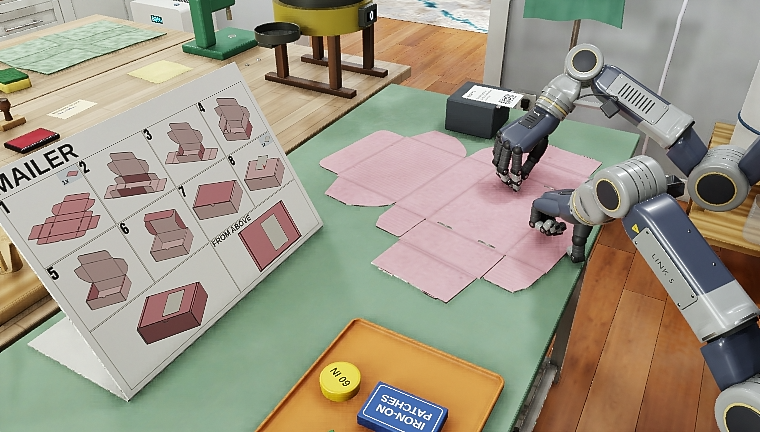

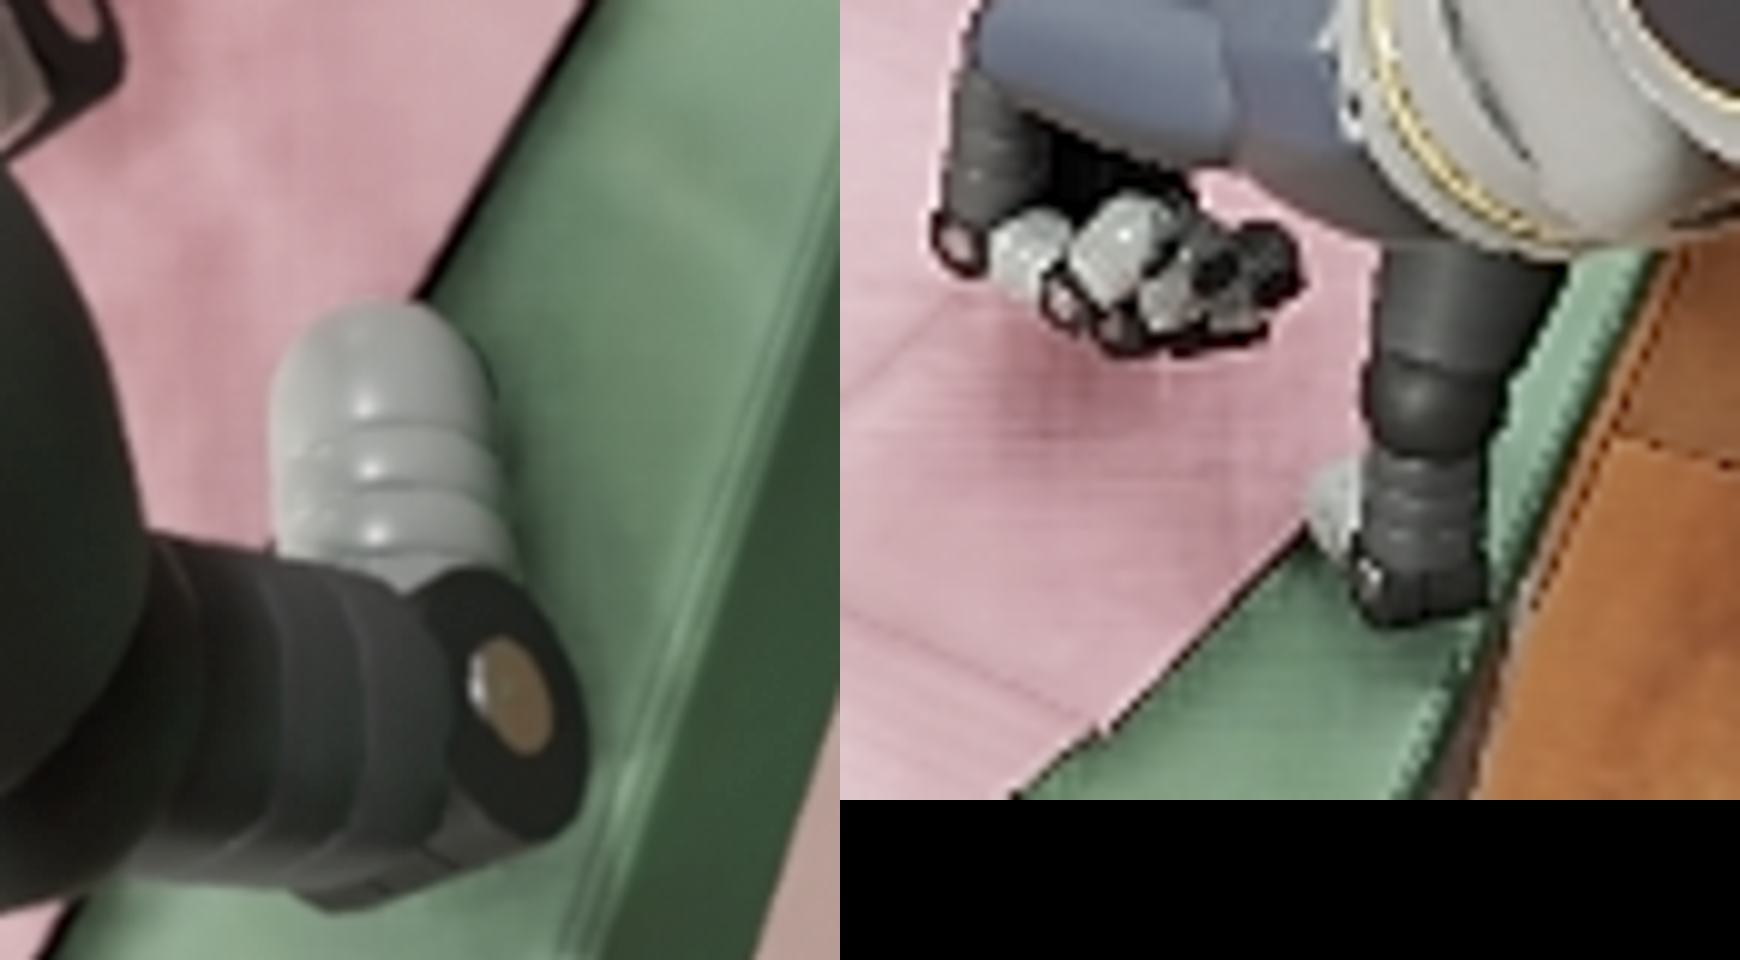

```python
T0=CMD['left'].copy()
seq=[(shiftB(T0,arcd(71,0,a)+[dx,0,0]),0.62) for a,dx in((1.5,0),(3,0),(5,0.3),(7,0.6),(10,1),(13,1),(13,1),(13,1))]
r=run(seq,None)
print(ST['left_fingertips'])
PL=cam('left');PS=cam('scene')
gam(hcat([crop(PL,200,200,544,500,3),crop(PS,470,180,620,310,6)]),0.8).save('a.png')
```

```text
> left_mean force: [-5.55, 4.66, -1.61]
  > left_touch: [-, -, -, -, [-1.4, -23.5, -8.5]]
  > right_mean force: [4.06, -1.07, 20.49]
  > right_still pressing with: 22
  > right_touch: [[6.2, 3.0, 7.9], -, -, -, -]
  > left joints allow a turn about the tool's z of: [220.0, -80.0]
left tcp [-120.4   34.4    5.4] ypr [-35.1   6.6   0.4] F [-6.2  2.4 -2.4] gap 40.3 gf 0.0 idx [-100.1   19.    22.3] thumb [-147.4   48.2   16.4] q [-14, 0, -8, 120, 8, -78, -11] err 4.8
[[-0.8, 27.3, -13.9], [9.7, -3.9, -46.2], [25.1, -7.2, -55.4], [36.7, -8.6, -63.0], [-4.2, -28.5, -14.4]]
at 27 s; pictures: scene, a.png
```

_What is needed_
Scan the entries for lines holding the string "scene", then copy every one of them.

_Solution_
PL=cam('left');PS=cam('scene')
at 27 s; pictures: scene, a.png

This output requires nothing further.